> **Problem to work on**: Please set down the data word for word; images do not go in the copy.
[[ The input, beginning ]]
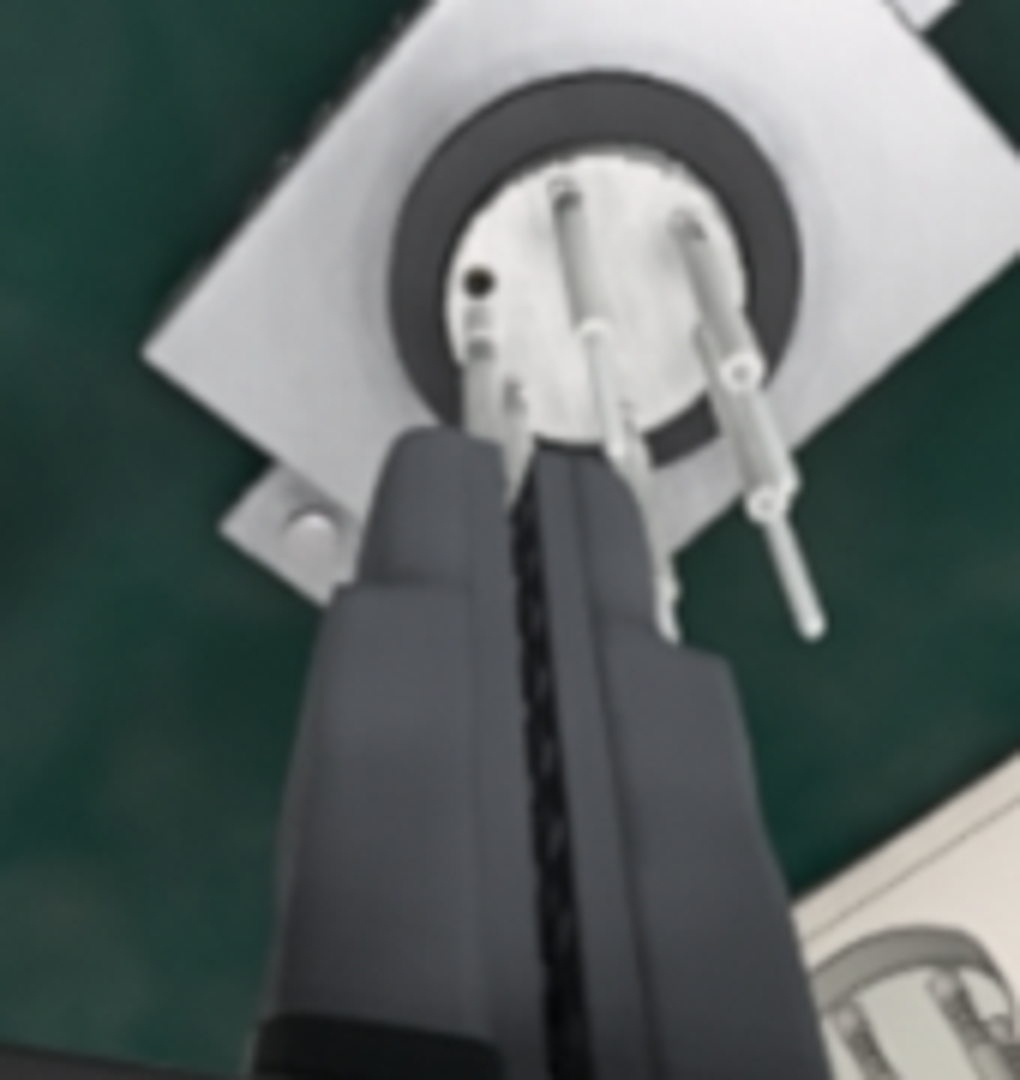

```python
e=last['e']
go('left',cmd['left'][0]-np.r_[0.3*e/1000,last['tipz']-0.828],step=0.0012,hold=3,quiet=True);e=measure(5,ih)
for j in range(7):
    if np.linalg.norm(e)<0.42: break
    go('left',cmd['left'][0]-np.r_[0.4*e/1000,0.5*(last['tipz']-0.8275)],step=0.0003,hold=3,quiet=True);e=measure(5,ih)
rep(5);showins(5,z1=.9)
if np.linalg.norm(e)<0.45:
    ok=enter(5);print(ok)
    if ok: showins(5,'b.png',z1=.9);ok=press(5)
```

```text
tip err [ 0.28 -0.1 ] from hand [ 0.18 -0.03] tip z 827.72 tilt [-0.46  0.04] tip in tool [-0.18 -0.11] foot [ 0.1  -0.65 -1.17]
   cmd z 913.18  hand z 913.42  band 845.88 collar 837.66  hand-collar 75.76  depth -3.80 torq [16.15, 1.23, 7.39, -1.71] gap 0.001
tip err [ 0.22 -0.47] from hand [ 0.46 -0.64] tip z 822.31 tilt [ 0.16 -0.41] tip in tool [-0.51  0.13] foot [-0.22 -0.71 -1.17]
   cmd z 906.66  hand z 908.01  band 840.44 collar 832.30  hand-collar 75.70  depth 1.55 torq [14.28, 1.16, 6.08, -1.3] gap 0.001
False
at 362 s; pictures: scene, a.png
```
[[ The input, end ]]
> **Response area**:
```python
e=last['e']
go('left',cmd['left'][0]-np.r_[0.3*e/1000,last['tipz']-0.828],step=0.0012,hold=3,quiet=True);e=measure(5,ih)
for j in range(7):
    if np.linalg.norm(e)<0.42: break
    go('left',cmd['left'][0]-np.r_[0.4*e/1000,0.5*(last['tipz']-0.8275)],step=0.0003,hold=3,quiet=True);e=measure(5,ih)
rep(5);showins(5,z1=.9)
if np.linalg.norm(e)<0.45:
    ok=enter(5);print(ok)
    if ok: showins(5,'b.png',z1=.9);ok=press(5)
```

```text
tip err [ 0.28 -0.1 ] from hand [ 0.18 -0.03] tip z 827.72 tilt [-0.46  0.04] tip in tool [-0.18 -0.11] foot [ 0.1  -0.65 -1.17]
   cmd z 913.18  hand z 913.42  band 845.88 collar 837.66  hand-collar 75.76  depth -3.80 torq [16.15, 1.23, 7.39, -1.71] gap 0.001
tip err [ 0.22 -0.47] from hand [ 0.46 -0.64] tip z 822.31 tilt [ 0.16 -0.41] tip in tool [-0.51  0.13] foot [-0.22 -0.71 -1.17]
   cmd z 906.66  hand z 908.01  band 840.44 collar 832.30  hand-collar 75.70  depth 1.55 torq [14.28, 1.16, 6.08, -1.3] gap 0.001
False
at 362 s; pictures: scene, a.png
```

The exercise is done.